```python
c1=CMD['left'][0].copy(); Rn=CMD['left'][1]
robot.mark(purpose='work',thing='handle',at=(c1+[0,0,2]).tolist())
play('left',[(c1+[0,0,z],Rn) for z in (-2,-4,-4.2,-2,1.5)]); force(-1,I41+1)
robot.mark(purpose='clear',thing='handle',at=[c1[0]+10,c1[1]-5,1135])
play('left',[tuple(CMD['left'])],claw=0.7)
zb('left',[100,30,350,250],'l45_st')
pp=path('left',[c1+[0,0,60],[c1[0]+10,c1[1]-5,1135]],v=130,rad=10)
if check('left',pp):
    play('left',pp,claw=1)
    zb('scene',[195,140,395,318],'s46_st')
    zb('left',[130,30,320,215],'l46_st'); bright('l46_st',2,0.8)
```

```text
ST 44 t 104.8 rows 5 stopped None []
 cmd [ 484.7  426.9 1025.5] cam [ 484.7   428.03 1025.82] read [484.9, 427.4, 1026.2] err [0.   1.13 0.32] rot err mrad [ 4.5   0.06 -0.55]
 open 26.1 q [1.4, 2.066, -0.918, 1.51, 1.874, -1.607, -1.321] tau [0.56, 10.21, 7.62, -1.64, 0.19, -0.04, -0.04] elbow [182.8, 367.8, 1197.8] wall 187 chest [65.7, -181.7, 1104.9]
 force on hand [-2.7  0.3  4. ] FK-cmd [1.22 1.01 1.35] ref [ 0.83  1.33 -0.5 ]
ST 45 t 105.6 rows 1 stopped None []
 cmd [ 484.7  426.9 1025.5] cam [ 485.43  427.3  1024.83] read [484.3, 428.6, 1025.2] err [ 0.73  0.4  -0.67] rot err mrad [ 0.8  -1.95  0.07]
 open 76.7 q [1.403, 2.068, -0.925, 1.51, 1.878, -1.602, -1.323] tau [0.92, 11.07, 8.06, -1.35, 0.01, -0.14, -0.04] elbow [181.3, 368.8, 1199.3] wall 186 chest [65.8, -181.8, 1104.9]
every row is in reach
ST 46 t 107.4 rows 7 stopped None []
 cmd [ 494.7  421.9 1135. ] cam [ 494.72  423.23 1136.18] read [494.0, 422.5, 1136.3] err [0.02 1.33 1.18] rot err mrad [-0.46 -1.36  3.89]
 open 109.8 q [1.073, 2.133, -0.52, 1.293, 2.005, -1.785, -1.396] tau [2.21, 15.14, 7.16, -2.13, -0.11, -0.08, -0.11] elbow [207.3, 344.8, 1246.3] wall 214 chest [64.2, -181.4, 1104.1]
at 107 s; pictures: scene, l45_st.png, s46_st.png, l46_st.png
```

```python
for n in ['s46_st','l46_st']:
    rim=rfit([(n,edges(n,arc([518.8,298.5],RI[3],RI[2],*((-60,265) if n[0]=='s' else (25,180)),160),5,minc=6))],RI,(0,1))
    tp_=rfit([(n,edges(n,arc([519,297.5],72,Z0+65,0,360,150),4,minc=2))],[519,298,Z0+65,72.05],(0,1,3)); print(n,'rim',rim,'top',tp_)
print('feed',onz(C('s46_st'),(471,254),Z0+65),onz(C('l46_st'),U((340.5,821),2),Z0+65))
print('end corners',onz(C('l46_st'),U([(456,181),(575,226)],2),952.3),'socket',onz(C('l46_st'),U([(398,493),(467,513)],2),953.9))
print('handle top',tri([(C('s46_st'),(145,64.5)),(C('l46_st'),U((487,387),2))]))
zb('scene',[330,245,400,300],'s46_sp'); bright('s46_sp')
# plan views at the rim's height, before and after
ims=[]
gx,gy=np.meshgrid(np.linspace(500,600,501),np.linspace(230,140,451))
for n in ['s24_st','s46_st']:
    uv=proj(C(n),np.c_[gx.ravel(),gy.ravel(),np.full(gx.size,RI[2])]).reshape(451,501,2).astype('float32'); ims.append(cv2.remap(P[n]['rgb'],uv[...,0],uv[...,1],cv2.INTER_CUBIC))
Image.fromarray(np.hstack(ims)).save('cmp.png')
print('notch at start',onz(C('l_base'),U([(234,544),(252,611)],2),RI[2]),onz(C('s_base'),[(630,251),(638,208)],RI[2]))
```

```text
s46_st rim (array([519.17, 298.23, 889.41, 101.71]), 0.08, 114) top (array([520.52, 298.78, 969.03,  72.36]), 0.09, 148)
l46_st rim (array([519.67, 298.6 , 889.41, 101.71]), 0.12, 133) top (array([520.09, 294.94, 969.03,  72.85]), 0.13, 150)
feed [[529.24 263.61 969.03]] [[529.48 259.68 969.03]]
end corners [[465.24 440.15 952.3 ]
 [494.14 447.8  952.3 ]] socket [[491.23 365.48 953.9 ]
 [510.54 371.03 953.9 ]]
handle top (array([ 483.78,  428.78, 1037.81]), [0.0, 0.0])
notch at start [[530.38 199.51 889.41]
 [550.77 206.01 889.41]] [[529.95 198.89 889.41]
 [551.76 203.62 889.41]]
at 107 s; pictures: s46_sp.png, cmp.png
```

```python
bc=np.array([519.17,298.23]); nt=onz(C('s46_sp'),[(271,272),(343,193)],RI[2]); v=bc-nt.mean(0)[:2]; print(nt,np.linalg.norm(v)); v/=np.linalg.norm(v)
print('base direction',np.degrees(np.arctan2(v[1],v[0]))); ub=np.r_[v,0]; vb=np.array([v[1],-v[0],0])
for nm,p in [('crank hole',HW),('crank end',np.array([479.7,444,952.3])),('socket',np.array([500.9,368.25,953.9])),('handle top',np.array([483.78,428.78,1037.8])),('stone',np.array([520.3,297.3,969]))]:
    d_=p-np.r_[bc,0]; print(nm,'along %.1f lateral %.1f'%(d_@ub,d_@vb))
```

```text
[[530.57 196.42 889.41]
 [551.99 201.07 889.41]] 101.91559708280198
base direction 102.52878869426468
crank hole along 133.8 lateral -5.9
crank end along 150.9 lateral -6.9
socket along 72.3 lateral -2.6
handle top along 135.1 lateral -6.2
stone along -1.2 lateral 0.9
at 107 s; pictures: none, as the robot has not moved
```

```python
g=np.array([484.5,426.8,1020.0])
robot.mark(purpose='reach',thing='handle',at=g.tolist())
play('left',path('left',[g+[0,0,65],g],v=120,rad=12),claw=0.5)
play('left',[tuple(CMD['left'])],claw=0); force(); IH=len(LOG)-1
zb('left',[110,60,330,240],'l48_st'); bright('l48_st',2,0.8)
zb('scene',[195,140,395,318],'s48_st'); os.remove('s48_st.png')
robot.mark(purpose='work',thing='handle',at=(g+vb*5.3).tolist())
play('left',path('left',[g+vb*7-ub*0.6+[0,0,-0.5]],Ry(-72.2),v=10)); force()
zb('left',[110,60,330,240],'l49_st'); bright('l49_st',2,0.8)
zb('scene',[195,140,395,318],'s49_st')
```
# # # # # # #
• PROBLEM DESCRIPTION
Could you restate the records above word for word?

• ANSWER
```python
c1=CMD['left'][0].copy(); Rn=CMD['left'][1]
robot.mark(purpose='work',thing='handle',at=(c1+[0,0,2]).tolist())
play('left',[(c1+[0,0,z],Rn) for z in (-2,-4,-4.2,-2,1.5)]); force(-1,I41+1)
robot.mark(purpose='clear',thing='handle',at=[c1[0]+10,c1[1]-5,1135])
play('left',[tuple(CMD['left'])],claw=0.7)
zb('left',[100,30,350,250],'l45_st')
pp=path('left',[c1+[0,0,60],[c1[0]+10,c1[1]-5,1135]],v=130,rad=10)
if check('left',pp):
    play('left',pp,claw=1)
    zb('scene',[195,140,395,318],'s46_st')
    zb('left',[130,30,320,215],'l46_st'); bright('l46_st',2,0.8)
```

```text
ST 44 t 104.8 rows 5 stopped None []
 cmd [ 484.7  426.9 1025.5] cam [ 484.7   428.03 1025.82] read [484.9, 427.4, 1026.2] err [0.   1.13 0.32] rot err mrad [ 4.5   0.06 -0.55]
 open 26.1 q [1.4, 2.066, -0.918, 1.51, 1.874, -1.607, -1.321] tau [0.56, 10.21, 7.62, -1.64, 0.19, -0.04, -0.04] elbow [182.8, 367.8, 1197.8] wall 187 chest [65.7, -181.7, 1104.9]
 force on hand [-2.7  0.3  4. ] FK-cmd [1.22 1.01 1.35] ref [ 0.83  1.33 -0.5 ]
ST 45 t 105.6 rows 1 stopped None []
 cmd [ 484.7  426.9 1025.5] cam [ 485.43  427.3  1024.83] read [484.3, 428.6, 1025.2] err [ 0.73  0.4  -0.67] rot err mrad [ 0.8  -1.95  0.07]
 open 76.7 q [1.403, 2.068, -0.925, 1.51, 1.878, -1.602, -1.323] tau [0.92, 11.07, 8.06, -1.35, 0.01, -0.14, -0.04] elbow [181.3, 368.8, 1199.3] wall 186 chest [65.8, -181.8, 1104.9]
every row is in reach
ST 46 t 107.4 rows 7 stopped None []
 cmd [ 494.7  421.9 1135. ] cam [ 494.72  423.23 1136.18] read [494.0, 422.5, 1136.3] err [0.02 1.33 1.18] rot err mrad [-0.46 -1.36  3.89]
 open 109.8 q [1.073, 2.133, -0.52, 1.293, 2.005, -1.785, -1.396] tau [2.21, 15.14, 7.16, -2.13, -0.11, -0.08, -0.11] elbow [207.3, 344.8, 1246.3] wall 214 chest [64.2, -181.4, 1104.1]
at 107 s; pictures: scene, l45_st.png, s46_st.png, l46_st.png
```

```python
for n in ['s46_st','l46_st']:
    rim=rfit([(n,edges(n,arc([518.8,298.5],RI[3],RI[2],*((-60,265) if n[0]=='s' else (25,180)),160),5,minc=6))],RI,(0,1))
    tp_=rfit([(n,edges(n,arc([519,297.5],72,Z0+65,0,360,150),4,minc=2))],[519,298,Z0+65,72.05],(0,1,3)); print(n,'rim',rim,'top',tp_)
print('feed',onz(C('s46_st'),(471,254),Z0+65),onz(C('l46_st'),U((340.5,821),2),Z0+65))
print('end corners',onz(C('l46_st'),U([(456,181),(575,226)],2),952.3),'socket',onz(C('l46_st'),U([(398,493),(467,513)],2),953.9))
print('handle top',tri([(C('s46_st'),(145,64.5)),(C('l46_st'),U((487,387),2))]))
zb('scene',[330,245,400,300],'s46_sp'); bright('s46_sp')
# plan views at the rim's height, before and after
ims=[]
gx,gy=np.meshgrid(np.linspace(500,600,501),np.linspace(230,140,451))
for n in ['s24_st','s46_st']:
    uv=proj(C(n),np.c_[gx.ravel(),gy.ravel(),np.full(gx.size,RI[2])]).reshape(451,501,2).astype('float32'); ims.append(cv2.remap(P[n]['rgb'],uv[...,0],uv[...,1],cv2.INTER_CUBIC))
Image.fromarray(np.hstack(ims)).save('cmp.png')
print('notch at start',onz(C('l_base'),U([(234,544),(252,611)],2),RI[2]),onz(C('s_base'),[(630,251),(638,208)],RI[2]))
```

```text
s46_st rim (array([519.17, 298.23, 889.41, 101.71]), 0.08, 114) top (array([520.52, 298.78, 969.03,  72.36]), 0.09, 148)
l46_st rim (array([519.67, 298.6 , 889.41, 101.71]), 0.12, 133) top (array([520.09, 294.94, 969.03,  72.85]), 0.13, 150)
feed [[529.24 263.61 969.03]] [[529.48 259.68 969.03]]
end corners [[465.24 440.15 952.3 ]
 [494.14 447.8  952.3 ]] socket [[491.23 365.48 953.9 ]
 [510.54 371.03 953.9 ]]
handle top (array([ 483.78,  428.78, 1037.81]), [0.0, 0.0])
notch at start [[530.38 199.51 889.41]
 [550.77 206.01 889.41]] [[529.95 198.89 889.41]
 [551.76 203.62 889.41]]
at 107 s; pictures: s46_sp.png, cmp.png
```

```python
bc=np.array([519.17,298.23]); nt=onz(C('s46_sp'),[(271,272),(343,193)],RI[2]); v=bc-nt.mean(0)[:2]; print(nt,np.linalg.norm(v)); v/=np.linalg.norm(v)
print('base direction',np.degrees(np.arctan2(v[1],v[0]))); ub=np.r_[v,0]; vb=np.array([v[1],-v[0],0])
for nm,p in [('crank hole',HW),('crank end',np.array([479.7,444,952.3])),('socket',np.array([500.9,368.25,953.9])),('handle top',np.array([483.78,428.78,1037.8])),('stone',np.array([520.3,297.3,969]))]:
    d_=p-np.r_[bc,0]; print(nm,'along %.1f lateral %.1f'%(d_@ub,d_@vb))
```

```text
[[530.57 196.42 889.41]
 [551.99 201.07 889.41]] 101.91559708280198
base direction 102.52878869426468
crank hole along 133.8 lateral -5.9
crank end along 150.9 lateral -6.9
socket along 72.3 lateral -2.6
handle top along 135.1 lateral -6.2
stone along -1.2 lateral 0.9
at 107 s; pictures: none, as the robot has not moved
```

```python
g=np.array([484.5,426.8,1020.0])
robot.mark(purpose='reach',thing='handle',at=g.tolist())
play('left',path('left',[g+[0,0,65],g],v=120,rad=12),claw=0.5)
play('left',[tuple(CMD['left'])],claw=0); force(); IH=len(LOG)-1
zb('left',[110,60,330,240],'l48_st'); bright('l48_st',2,0.8)
zb('scene',[195,140,395,318],'s48_st'); os.remove('s48_st.png')
robot.mark(purpose='work',thing='handle',at=(g+vb*5.3).tolist())
play('left',path('left',[g+vb*7-ub*0.6+[0,0,-0.5]],Ry(-72.2),v=10)); force()
zb('left',[110,60,330,240],'l49_st'); bright('l49_st',2,0.8)
zb('scene',[195,140,395,318],'s49_st')
```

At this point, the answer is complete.